Ident. Nr.: KdZ 26441

ObjID: obj:936812

Details (expert)

Involved
Ausführung: Pietro da Cortona (vor 27.11.1597–16.5.1669),
Zeichner*in
Dating
Herstellung: um 1630/1635
Dimensions
Höhe x Breite: 34,5 x 80,5 cm

Object Description

Palestrina, das antike Praeneste in der Nähe Roms mit den heute noch gewaltig erscheinenden Resten des Fortuna-Primigenia-Tempels aus dem 2.-1. Jahrhundert v. Chr., wurde 1629 von Taddeo Barberini erworben, einem Mitglied der Familie des Papstes Urban VIII. Die Berliner Ansicht zeugt in ihrer monumentalen Auffassung von dem Versuch, eine antiquarisch fundierte Rekonstruktion der Anlage in die Vorstellungswelt des Barock einzubinden. So erscheint ein Teil des Tempels auf einem Fresko im Palazzo Barberini, das unter Leitung Cortonas von seinem Schüler Romanelli um 1630/1 ausgeführt wurde [...]. Die intensive Beschäftigung mit dem Thema, die auf vorhergehenden Rekonstruktionsversuchen anderer Künstler fußte, belegen ein weiterer Entwurf Cortonas im Talman-Album des Victoria & Albert-Museums, drei Zeichnungen seiner Schule auf Schloß Windsor und ein Stich, der 1655 nach einer Cortona-Zeichnung von Joseph Maria Suarez in seinem Buch »Prenestes antiquae, libri duo« bei A. Bernabo in Rom veröffentlicht wurde [...].
Auffallend ist der nur durch zeichnerische Mittel realisierte Kontrast zwischen dem amorphen, lawinenhaft übersteigerten Bergmassiv und dem fein gegliederten Monument, das sich - auf breiter Substruktion und über fünf Terrassen in stark vertikaler Ausrichtung an den Berg geschoben - vor der gewaltigen Naturkulisse behauptet.

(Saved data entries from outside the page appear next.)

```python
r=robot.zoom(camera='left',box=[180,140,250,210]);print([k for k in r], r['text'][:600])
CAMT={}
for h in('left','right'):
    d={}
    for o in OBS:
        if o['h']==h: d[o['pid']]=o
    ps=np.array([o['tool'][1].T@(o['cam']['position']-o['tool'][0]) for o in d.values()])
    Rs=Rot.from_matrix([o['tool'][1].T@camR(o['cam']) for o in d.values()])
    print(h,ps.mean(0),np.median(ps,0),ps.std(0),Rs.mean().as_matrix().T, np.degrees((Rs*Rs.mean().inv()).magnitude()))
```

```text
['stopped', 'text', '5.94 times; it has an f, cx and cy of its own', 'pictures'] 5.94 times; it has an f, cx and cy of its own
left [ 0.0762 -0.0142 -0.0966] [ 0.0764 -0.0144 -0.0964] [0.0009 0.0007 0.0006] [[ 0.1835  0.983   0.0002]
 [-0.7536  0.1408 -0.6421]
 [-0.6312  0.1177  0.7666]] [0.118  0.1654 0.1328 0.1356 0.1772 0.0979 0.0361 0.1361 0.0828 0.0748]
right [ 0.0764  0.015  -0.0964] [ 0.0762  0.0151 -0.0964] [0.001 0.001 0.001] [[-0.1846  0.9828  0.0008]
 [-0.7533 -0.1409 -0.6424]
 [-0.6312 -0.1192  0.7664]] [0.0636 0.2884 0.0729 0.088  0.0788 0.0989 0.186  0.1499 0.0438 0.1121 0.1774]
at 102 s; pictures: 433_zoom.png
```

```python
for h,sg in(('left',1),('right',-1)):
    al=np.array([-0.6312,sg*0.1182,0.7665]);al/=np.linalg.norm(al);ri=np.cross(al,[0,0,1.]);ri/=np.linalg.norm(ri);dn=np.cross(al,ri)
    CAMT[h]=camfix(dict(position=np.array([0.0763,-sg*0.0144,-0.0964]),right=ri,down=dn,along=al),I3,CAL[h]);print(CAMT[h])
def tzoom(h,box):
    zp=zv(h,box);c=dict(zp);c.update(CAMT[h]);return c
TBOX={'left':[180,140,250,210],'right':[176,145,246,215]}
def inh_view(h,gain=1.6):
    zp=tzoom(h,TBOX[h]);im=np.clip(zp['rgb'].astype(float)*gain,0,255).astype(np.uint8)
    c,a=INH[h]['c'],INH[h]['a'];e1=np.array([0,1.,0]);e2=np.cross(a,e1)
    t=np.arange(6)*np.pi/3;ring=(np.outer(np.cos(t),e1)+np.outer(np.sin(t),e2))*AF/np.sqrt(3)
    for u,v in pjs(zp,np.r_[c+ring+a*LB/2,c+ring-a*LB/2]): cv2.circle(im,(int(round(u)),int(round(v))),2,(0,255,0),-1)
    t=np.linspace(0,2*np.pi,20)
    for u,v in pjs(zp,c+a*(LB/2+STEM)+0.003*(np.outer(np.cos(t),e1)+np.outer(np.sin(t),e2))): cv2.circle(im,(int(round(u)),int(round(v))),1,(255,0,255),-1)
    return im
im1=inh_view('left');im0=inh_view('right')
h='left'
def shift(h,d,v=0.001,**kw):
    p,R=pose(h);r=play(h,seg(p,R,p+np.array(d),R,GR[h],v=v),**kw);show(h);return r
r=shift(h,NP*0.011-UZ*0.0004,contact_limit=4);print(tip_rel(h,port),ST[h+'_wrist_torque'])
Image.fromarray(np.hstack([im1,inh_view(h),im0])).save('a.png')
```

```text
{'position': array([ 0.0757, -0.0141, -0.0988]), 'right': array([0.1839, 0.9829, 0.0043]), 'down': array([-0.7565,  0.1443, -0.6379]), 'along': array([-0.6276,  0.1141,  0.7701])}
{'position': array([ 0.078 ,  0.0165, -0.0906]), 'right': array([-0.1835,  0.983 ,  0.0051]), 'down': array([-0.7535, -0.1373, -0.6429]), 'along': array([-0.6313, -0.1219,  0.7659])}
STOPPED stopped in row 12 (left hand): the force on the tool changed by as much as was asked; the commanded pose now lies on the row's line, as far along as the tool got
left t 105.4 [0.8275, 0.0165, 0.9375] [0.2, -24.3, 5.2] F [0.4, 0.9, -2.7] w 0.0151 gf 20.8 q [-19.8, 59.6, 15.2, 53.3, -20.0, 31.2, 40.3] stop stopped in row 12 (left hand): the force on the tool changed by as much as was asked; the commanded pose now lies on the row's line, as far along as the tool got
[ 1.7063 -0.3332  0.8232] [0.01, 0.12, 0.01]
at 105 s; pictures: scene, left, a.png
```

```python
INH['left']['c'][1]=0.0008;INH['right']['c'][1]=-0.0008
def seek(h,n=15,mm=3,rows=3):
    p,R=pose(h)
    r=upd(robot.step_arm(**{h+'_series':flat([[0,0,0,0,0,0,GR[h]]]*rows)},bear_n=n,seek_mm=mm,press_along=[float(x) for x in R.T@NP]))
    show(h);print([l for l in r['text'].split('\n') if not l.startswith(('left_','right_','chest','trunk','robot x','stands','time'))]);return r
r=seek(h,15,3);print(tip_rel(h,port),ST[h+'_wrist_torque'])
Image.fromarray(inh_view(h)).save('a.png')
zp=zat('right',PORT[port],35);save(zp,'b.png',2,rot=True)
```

Die landschaftlichen Motive sind auf allen Entwürfen fast gleich. Doch die Fassadengliederung variiert in der Achsenzahl, der Art der Öffnungen, der Gestaltung von Geschossen und Treppenläufen sowie in der Ausdehnung der Terrassen erheblich. Einige Pentimenti, Asymmetrien und Details der Gliederung lassen vermuten, daß die Berliner Zeichnung am Anfang der überlieferten Blätter steht. Indiz dafür, daß sie schon im erwähnten Fresko des Palazzo Barberini Verwendung fand, sind die große Ähnlichkeit und der Umstand, daß Romanellis Entwurf der Szene genau diese Partie noch im unklaren hält ( [...]; Cortona wird sich hier die Regie vorbehalten haben. Es folgen Windsor 10384 und schließlich das Londoner Blatt, das dem Stich im 2. Band des Suarez-Buches als Vorlage diente. Den Aufschriften zufolge stammt die Berliner Fassung möglicherweise aus spanischer Provenienz (»Tasa 30 Res« = Taxe/Taxierung 30 Reales).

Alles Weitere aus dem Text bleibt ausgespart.